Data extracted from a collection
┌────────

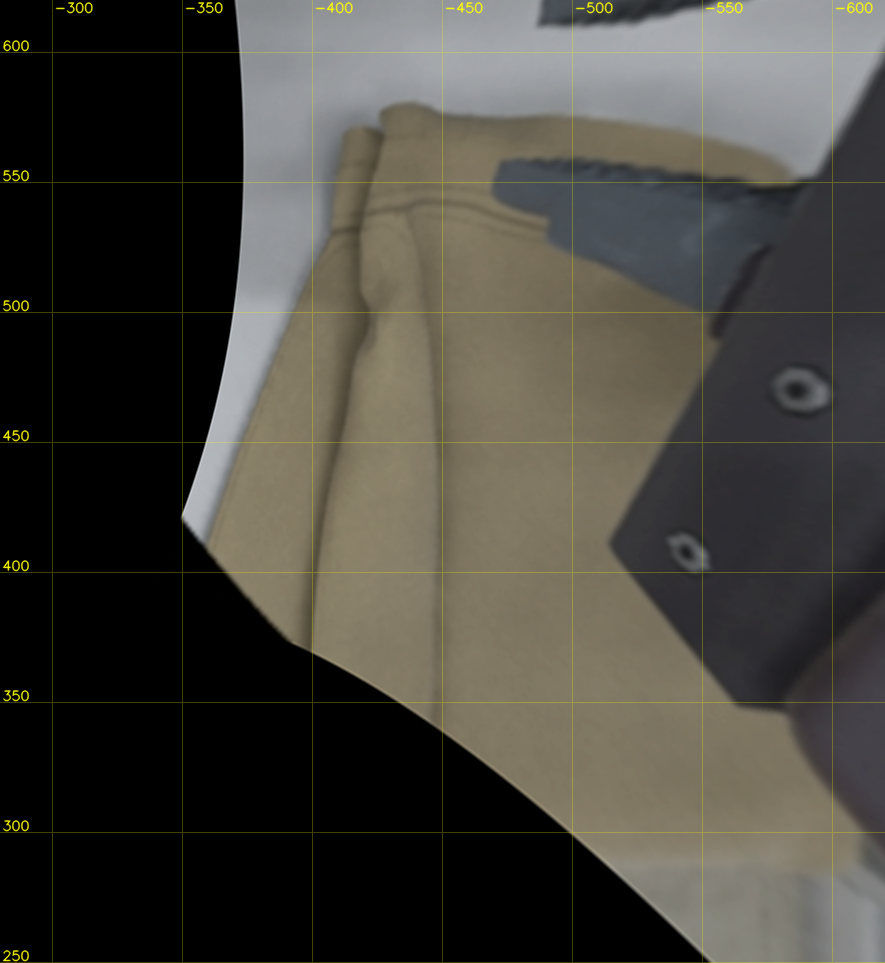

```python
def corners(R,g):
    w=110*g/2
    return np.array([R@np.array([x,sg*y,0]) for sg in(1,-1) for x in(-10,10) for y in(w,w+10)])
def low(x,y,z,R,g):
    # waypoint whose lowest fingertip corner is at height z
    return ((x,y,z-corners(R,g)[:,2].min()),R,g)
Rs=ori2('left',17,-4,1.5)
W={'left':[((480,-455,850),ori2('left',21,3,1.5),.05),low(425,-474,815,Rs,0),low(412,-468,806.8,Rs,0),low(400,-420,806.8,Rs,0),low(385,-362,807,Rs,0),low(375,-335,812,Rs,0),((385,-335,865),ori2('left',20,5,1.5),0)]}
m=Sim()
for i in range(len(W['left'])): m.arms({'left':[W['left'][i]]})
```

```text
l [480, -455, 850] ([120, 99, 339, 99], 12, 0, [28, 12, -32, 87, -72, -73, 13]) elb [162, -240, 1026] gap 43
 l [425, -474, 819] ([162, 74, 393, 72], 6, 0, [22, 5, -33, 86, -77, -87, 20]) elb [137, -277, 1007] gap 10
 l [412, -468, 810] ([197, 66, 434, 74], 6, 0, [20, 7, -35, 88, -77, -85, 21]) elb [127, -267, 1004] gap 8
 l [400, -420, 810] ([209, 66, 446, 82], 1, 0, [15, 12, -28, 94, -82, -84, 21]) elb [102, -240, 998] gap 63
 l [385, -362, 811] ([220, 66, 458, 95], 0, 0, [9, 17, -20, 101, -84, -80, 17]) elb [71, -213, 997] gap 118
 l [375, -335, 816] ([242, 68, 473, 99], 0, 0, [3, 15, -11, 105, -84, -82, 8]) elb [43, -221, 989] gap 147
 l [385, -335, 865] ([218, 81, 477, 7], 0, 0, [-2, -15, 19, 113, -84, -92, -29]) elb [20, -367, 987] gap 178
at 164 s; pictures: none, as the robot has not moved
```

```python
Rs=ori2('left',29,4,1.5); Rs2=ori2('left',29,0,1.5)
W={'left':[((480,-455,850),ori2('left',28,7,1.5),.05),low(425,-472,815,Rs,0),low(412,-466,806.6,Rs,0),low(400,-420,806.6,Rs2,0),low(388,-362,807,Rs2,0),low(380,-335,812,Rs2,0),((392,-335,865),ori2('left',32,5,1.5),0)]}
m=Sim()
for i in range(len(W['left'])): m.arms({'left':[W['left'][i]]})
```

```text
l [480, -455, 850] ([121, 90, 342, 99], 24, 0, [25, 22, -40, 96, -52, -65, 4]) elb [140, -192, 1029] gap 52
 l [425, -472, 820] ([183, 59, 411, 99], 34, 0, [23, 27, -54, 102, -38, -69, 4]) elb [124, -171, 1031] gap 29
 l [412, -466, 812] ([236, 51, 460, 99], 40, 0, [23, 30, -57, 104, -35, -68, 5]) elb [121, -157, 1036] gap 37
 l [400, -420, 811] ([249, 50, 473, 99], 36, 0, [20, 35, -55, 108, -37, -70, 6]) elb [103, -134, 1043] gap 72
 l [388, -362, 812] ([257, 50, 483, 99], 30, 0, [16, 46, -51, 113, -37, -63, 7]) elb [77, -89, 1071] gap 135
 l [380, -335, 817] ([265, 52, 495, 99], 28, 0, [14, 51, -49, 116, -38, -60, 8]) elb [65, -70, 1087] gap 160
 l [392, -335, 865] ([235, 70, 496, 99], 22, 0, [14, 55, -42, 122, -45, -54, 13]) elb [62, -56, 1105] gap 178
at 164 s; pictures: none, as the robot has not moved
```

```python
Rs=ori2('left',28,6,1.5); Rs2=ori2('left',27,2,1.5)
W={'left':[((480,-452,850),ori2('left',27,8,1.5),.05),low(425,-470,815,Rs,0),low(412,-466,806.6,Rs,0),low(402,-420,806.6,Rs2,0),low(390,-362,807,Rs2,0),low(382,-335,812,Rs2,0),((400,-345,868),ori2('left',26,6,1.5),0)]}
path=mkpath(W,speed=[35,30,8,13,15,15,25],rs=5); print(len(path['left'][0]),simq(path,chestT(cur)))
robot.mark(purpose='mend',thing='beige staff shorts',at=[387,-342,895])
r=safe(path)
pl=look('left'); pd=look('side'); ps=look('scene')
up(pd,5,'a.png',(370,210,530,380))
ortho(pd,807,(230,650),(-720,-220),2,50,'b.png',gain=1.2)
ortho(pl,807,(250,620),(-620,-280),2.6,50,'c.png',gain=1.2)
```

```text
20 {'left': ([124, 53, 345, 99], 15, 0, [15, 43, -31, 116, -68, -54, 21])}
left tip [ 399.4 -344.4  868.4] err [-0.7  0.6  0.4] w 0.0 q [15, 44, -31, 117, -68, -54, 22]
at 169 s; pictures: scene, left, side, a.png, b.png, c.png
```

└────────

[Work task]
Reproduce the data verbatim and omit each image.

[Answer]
```python
def corners(R,g):
    w=110*g/2
    return np.array([R@np.array([x,sg*y,0]) for sg in(1,-1) for x in(-10,10) for y in(w,w+10)])
def low(x,y,z,R,g):
    # waypoint whose lowest fingertip corner is at height z
    return ((x,y,z-corners(R,g)[:,2].min()),R,g)
Rs=ori2('left',17,-4,1.5)
W={'left':[((480,-455,850),ori2('left',21,3,1.5),.05),low(425,-474,815,Rs,0),low(412,-468,806.8,Rs,0),low(400,-420,806.8,Rs,0),low(385,-362,807,Rs,0),low(375,-335,812,Rs,0),((385,-335,865),ori2('left',20,5,1.5),0)]}
m=Sim()
for i in range(len(W['left'])): m.arms({'left':[W['left'][i]]})
```

```text
l [480, -455, 850] ([120, 99, 339, 99], 12, 0, [28, 12, -32, 87, -72, -73, 13]) elb [162, -240, 1026] gap 43
 l [425, -474, 819] ([162, 74, 393, 72], 6, 0, [22, 5, -33, 86, -77, -87, 20]) elb [137, -277, 1007] gap 10
 l [412, -468, 810] ([197, 66, 434, 74], 6, 0, [20, 7, -35, 88, -77, -85, 21]) elb [127, -267, 1004] gap 8
 l [400, -420, 810] ([209, 66, 446, 82], 1, 0, [15, 12, -28, 94, -82, -84, 21]) elb [102, -240, 998] gap 63
 l [385, -362, 811] ([220, 66, 458, 95], 0, 0, [9, 17, -20, 101, -84, -80, 17]) elb [71, -213, 997] gap 118
 l [375, -335, 816] ([242, 68, 473, 99], 0, 0, [3, 15, -11, 105, -84, -82, 8]) elb [43, -221, 989] gap 147
 l [385, -335, 865] ([218, 81, 477, 7], 0, 0, [-2, -15, 19, 113, -84, -92, -29]) elb [20, -367, 987] gap 178
at 164 s; pictures: none, as the robot has not moved
```

```python
Rs=ori2('left',29,4,1.5); Rs2=ori2('left',29,0,1.5)
W={'left':[((480,-455,850),ori2('left',28,7,1.5),.05),low(425,-472,815,Rs,0),low(412,-466,806.6,Rs,0),low(400,-420,806.6,Rs2,0),low(388,-362,807,Rs2,0),low(380,-335,812,Rs2,0),((392,-335,865),ori2('left',32,5,1.5),0)]}
m=Sim()
for i in range(len(W['left'])): m.arms({'left':[W['left'][i]]})
```

```text
l [480, -455, 850] ([121, 90, 342, 99], 24, 0, [25, 22, -40, 96, -52, -65, 4]) elb [140, -192, 1029] gap 52
 l [425, -472, 820] ([183, 59, 411, 99], 34, 0, [23, 27, -54, 102, -38, -69, 4]) elb [124, -171, 1031] gap 29
 l [412, -466, 812] ([236, 51, 460, 99], 40, 0, [23, 30, -57, 104, -35, -68, 5]) elb [121, -157, 1036] gap 37
 l [400, -420, 811] ([249, 50, 473, 99], 36, 0, [20, 35, -55, 108, -37, -70, 6]) elb [103, -134, 1043] gap 72
 l [388, -362, 812] ([257, 50, 483, 99], 30, 0, [16, 46, -51, 113, -37, -63, 7]) elb [77, -89, 1071] gap 135
 l [380, -335, 817] ([265, 52, 495, 99], 28, 0, [14, 51, -49, 116, -38, -60, 8]) elb [65, -70, 1087] gap 160
 l [392, -335, 865] ([235, 70, 496, 99], 22, 0, [14, 55, -42, 122, -45, -54, 13]) elb [62, -56, 1105] gap 178
at 164 s; pictures: none, as the robot has not moved
```

```python
Rs=ori2('left',28,6,1.5); Rs2=ori2('left',27,2,1.5)
W={'left':[((480,-452,850),ori2('left',27,8,1.5),.05),low(425,-470,815,Rs,0),low(412,-466,806.6,Rs,0),low(402,-420,806.6,Rs2,0),low(390,-362,807,Rs2,0),low(382,-335,812,Rs2,0),((400,-345,868),ori2('left',26,6,1.5),0)]}
path=mkpath(W,speed=[35,30,8,13,15,15,25],rs=5); print(len(path['left'][0]),simq(path,chestT(cur)))
robot.mark(purpose='mend',thing='beige staff shorts',at=[387,-342,895])
r=safe(path)
pl=look('left'); pd=look('side'); ps=look('scene')
up(pd,5,'a.png',(370,210,530,380))
ortho(pd,807,(230,650),(-720,-220),2,50,'b.png',gain=1.2)
ortho(pl,807,(250,620),(-620,-280),2.6,50,'c.png',gain=1.2)
```

```text
20 {'left': ([124, 53, 345, 99], 15, 0, [15, 43, -31, 116, -68, -54, 21])}
left tip [ 399.4 -344.4  868.4] err [-0.7  0.6  0.4] w 0.0 q [15, 44, -31, 117, -68, -54, 22]
at 169 s; pictures: scene, left, side, a.png, b.png, c.png
```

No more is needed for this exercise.